3. Apple's Objective-C docs say that #import is recommended.
4. Apple's Foundation headers aren't protected against multiple inclusion, so
users couldn't switch to #include if they wanted to.
5. GNUStep does recommend against using #import, but (4) means that many
users use #import anyway to be portable.
6. At present, PCH doesn't work with #import. (It doesn't work for Objective-C
either; I have a patch for that, but can't test it until we do something about
#import.)
7. The docs for #import are vague about its precise semantics, and the wording is
subtly different between Apple's Objective-C docs and cpplib's docs. The
common phrasing is that #import prevents multiple inclusion of "the same
file", without elaboration on what "the same" might mean.
8. Apple's #import implementation differs from the FSF GCC version.
Two significant areas of difference are:
a. Apple's implementation considers files to be the same if they have the same
filename and inode (but not device) number, while the FSF GCC version
considers files to be the same if they are accessed by the same simplified
path.
b. Apple's implementation won't #import a file if it's been previously
#included; FSF GCC will.
9. Apple's implementation is known to have failure cases if the name and inode
number just happen to match.
10. On Darwin, inode numbers are 32 bits, so there's no way they can be
permanently consistent when (for instance) NFS-mounting a filesystem with
64-bit inode numbers. Thus, saving them in a file is not a good idea.

Impossible solutions

Here are a bunch of solutions that I considered and rejected.

1. Remove #import.
There are too many headers that require #import, both in Apple's system and
in other software. Getting them all changed would be more work than I can
put into the project.
2. Don't make #import work with PCH.
This would mean that we'd never have working PCH for Objective-C. Since Apple
currently has two other similar solutions that do work, it'd mean we'd be
keeping one around forever, and maintaining it. That's too expensive.
3. Make #import work differently, but only when a PCH file is used, for instance
suppress 8(b) above.
That breaks one of the fundamental principles of PCH files, which is that
the compiler should produce the same results whether or not you're using one.
4. Save and restore enough state so that #import can work just as it did before.
This requires saving absolute pathnames and/or device and inode numbers.
These aren't guaranteed to be valid in the context where the PCH file is used.
For instance, this would prevent building a PCH on one machine and copying it
to a bunch of machines in a build farm.

Possible solutions

These are the solutions that I've considered and not yet rejected.
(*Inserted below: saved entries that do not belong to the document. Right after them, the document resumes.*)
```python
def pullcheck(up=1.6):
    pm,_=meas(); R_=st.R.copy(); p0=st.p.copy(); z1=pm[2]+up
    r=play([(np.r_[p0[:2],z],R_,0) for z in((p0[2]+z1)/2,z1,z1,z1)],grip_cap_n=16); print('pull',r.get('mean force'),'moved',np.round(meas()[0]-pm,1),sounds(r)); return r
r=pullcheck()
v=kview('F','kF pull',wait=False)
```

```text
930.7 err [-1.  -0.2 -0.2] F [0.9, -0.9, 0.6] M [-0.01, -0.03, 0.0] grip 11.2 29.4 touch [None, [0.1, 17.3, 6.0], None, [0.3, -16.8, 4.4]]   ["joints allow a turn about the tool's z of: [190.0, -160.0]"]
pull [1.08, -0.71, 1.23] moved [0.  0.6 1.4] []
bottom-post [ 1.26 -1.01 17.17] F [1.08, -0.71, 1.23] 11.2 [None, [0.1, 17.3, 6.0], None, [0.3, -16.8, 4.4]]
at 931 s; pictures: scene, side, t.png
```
5. Change the semantics of #import so that it's a semantic property of the token
stream.
This is the patch I posted. It changes #import so that "the same file" means
that the name by which it's referenced in the source is the same.
6. Use checksums to determine "same file"-ness, but otherwise as before.
This would be OK, although not great, for the FSF semantics; the cost of using
checksums would only be required once #import was used, although it would then
apply to every new file seen. Unfortunately, for the Apple semantics, it
would require checksumming every #included file at PCH creation time,
whether or not #import was used, in case someone later #import-ed one of those
files. I'll try this out to see how bad it is.
[Of course, with this solution you would avoid checksumming any file more than
once per compiler run.]
7. Use checksums, but only for #import; make #import and #include independent.
8. Use checksums, but don't implement 8(b).
(3) and (4) are intermediate points between (1) and (2); they have less cost
but change semantics more.
9. Implement (2) but remove #import from C and C++.
This would restrict the cost to Objective-C users.
10. Allow #import only when some special flag (-fallow-import?) was passed, then
use checksums.
I don't really like special flags, but this would have the advantage that
you could switch #import off by default, encouraging people to not use it...

#pragma once

Of these, solutions (6) and (8) allow "#pragma once" to also work with PCH files. I don't care if "#pragma once" works or not, but perhaps others might.